La Corte ha rilevato che la situazione determinatasi per la lavoratrice poteva essere qualificata come straining ovvero situazione lavorativa conflittuale di stress forzato, in cui la vittima subisce azioni ostili limitate nel numero e/o distanziate nel tempo (quindi non rientranti nei parametri del mobbing) ma tale da provocarle una modificazione in negativo, costante e permanente, della condizione lavorativa; il suddetto “stress forzato” può essere provocato appositamente ai danni della vittima con condotte caratterizzate da intenzionalità o discriminazione – come è avvenuto nella specie per i due episodi che hanno visto il primario come protagonista – e può anche derivare dalla costrizione della vittima a lavorare in un ambiente di lavoro disagevole, per incuria e disinteresse nei confronti del benessere lavorativo; è sufficiente, come si è detto, anche un’unica azione ostile purché essa provochi conseguenze durature e costanti a livello lavorativo, tali per cui la vittima percepisca di essere in una continua posizione di inferiorità rispetto ai suoi aggressori; nella specie si riscontrano tutti i parametri di riconoscimento dello straining: ambiente lavorativo, frequenza e durata dell’azione ostile (nella specie almeno semestrale), le azioni subite appartengono ad una delle categorie tipizzate dalla scienza (che sono: attacchi ai contatti umani, isolamento sistematico, cambiamenti delle mansioni, attacchi contro la reputazione della persona, violenza o minacce di violenza), posizione di costante inferiorità percepita come permanente.

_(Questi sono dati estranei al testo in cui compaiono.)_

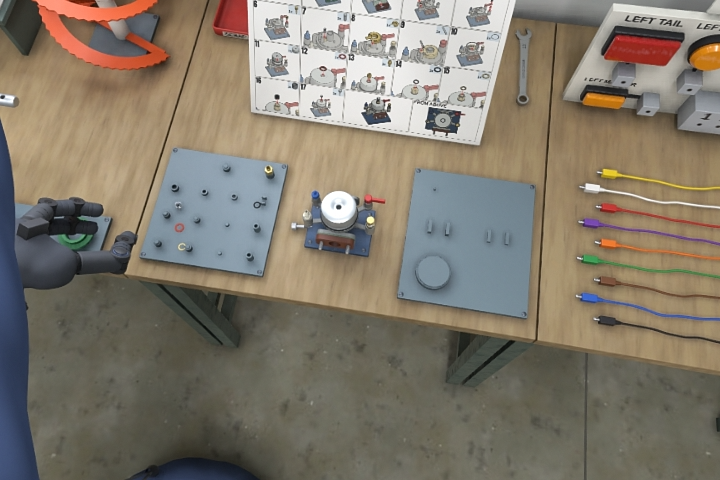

Questa decisione è stata confermata dalla Suprema Corte con sentenza n. 3291 del 19 febbraio 2016 (Pres. Stile, Rel. Tria). Ciò che conta – ha affermato la Cassazione – è che, nella specie, sia stata accertato il compimento di una condotta contraria all’art. 2087 cod. civ. e alla successiva normativa in materia, di importazione comunitaria, senza che abbia rilievo – sotto il profilo di una eventuale ultrapetizione – la originaria prospettazione della domanda giudiziale in termini di danno da mobbing e non da straining, in tale diversa qualificazione (mutuata dalla scienza medica) è stata effettuata dalla Corte bresciana lasciando inalterati sia il petitum che la causa petendi e non attribuendo un bene diverso da quello domandato o introducendo nel tema controverso nuovi elementi di fatto.